On January 30, 2018, President Trump delivered his first State of the Union address to 46 million television viewers and a chamber filled with American dignitaries. Despite the chamber’s bustling energy, at least eleven lawmakers were missing from the crowd. Democratic Representatives John Lewis (GA), Barbara Lee (CA), and Gregory Weeks (NY) are among the group of politicians who boycotted Donald Trump by refusing to attend his State of the Union Address. Of course, these representatives are under no legal obligation to attend the address. However, I believe that by staying home these well-intended leaders are harming the precious institution of democracy that they are trying so hard to uphold.
Linz and Stepan believe that governmental legitimacy is a necessity to uphold democracy. They claim that a breakdown of democracy is a crisis of legitimacy. These researchers define legitimacy as the belief that the existing political institution represents the best of all available options, and that those in power have the right to issue and enforce commands. Furthermore, they acknowledge the presence of a “loyal opposition”, which despite disagreeing with the ruler, recognizes the authority of the elected leader.
And therein lies the problem – modern American politics lacks a loyal opposition. The Democrats who stayed home on Tuesday night do not have to agree with, or even respect, President Trump. However, if they wish to maintain the legitimacy of our democratic government, they must respect the office of the presidency by acknowledging its legitimacy through their words and deeds. Much like November’s cries of “Not my president!”, practices that strip legitimacy from the political process and seek to violate bureaucratic norms are only setting precedents that will harm the opposing party the next time the vote swings in their favor. Over time, such practices will lead to norms that will erode American democracy by weakening the legitimacy of the presidential office.
Levitsky, Steven, and Ziblatt regard norms such as refraining from the use of excessive power and abstaining from legal constitutional abuses as “guardrails of American democracy”. I believe that the “norms as guardrails” framework also applies to citizens and members of Congress. When we refuse to respect our political processes and institutions, we weaken and threaten to destroy them. Members of Congress who refuse to treat the presidency as legitimate because they disagree with the current president’s agenda can expect the opposing party to afford them the same courtesies when the tables have turned. Such antics begin to call into question the legitimacy of not only the president (regardless of party affliction), but also the legitimacy of our democratic institutions.

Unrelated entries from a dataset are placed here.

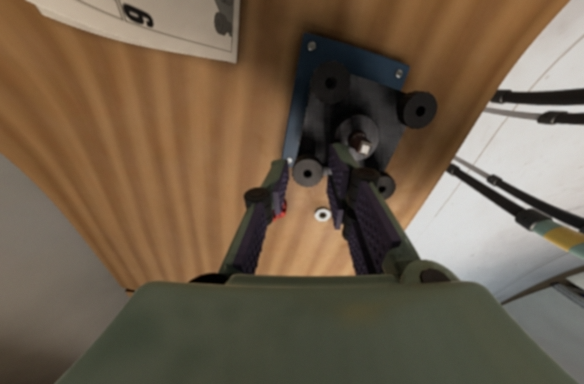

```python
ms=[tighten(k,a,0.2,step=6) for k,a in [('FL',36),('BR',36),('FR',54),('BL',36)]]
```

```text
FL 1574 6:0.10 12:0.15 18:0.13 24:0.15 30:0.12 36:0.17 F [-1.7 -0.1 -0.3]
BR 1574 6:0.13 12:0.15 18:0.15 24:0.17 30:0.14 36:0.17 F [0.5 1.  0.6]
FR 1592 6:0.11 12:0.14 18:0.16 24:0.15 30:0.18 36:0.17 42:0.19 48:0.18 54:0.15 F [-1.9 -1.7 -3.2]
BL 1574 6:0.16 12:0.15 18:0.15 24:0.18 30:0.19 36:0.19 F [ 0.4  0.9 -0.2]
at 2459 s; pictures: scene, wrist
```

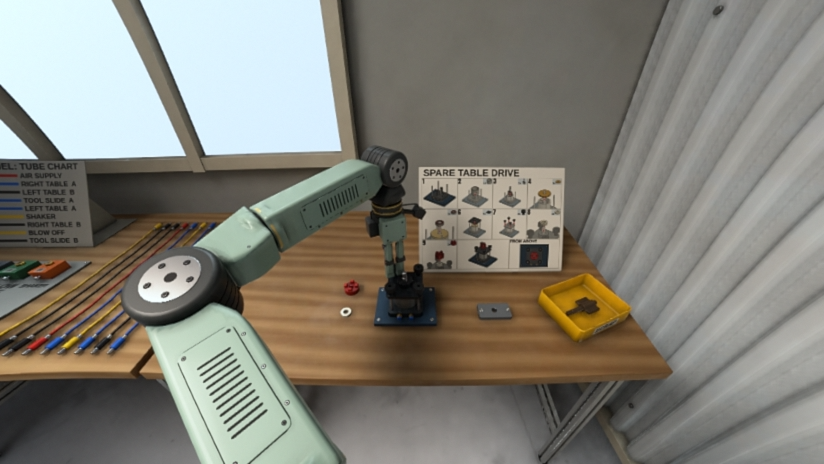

What about the reasons for the protests? How should we respond to the feelings of those, like Illinois Representative Jan Schakowsky (D), who refused to attend the State of the Union Address on account of the president’s “loathsome language and actions”? Or those who share the sentiments of California Representative Maxine Waters, who has little respect for the president? “Why would I take my time to go and sit and listen to a liar?”, Waters responded when asked why she would not be in attending the State of the Union Address.
I’m not insisting that Representative Waters stand up and cheer, applaud, or even smile when President Trump says things with which she disagrees. Rather, I’m asserting that she and those who share her views should recognize the legitimacy of our democratic institutions. Our elected officials should show respect even when they disagree with the rhetoric or policies espoused by those in positions of power.
These politicians have a right to be angry with President Trump. Their feelings are valid and deserve to be heard. However, they are setting a dangerous precedent for the leaders that follow. Politics change and new leaders from new parties are elected. In fact, in the past seven of nine elections the political party occupying the White House has changed after remaining in power for two terms. It is likely that the next White House reversal may take place in 2020 if Democrats continue to strengthen the massive mobilization organizations, such as Indivisible, which were created in response to the 2016 election.
Leaders who understand the volatility of politics recognize the importance of institutional respect. When asked if he would attend President Obama’s 2015 State of the Union address, Representative Joe L. Barton (R-TX) responded, “Out of respect for the office of the presidency and the people I represent, I attend the State of the Union every year. It is part of this nation’s great history and I think it is important to respect that”. Despite being one of President Obama’s fiercest critics, Representative Barton understood that he did not have to respect the president to respect the office and the democratic institutions that elected him. He acknowledged that the president’s power was legitimate and conducted himself accordingly.
Legitimacy is fundamental to democracy, and democracy allows the people to replace a leader of whom they no longer approve. This should be comforting to Trump’s dissenters who will have the opportunity to replace him in two short years. Until then, I urge members of both parties to respect our democratic institutions and the office of the president, even if they foster no respect for President Trump himself.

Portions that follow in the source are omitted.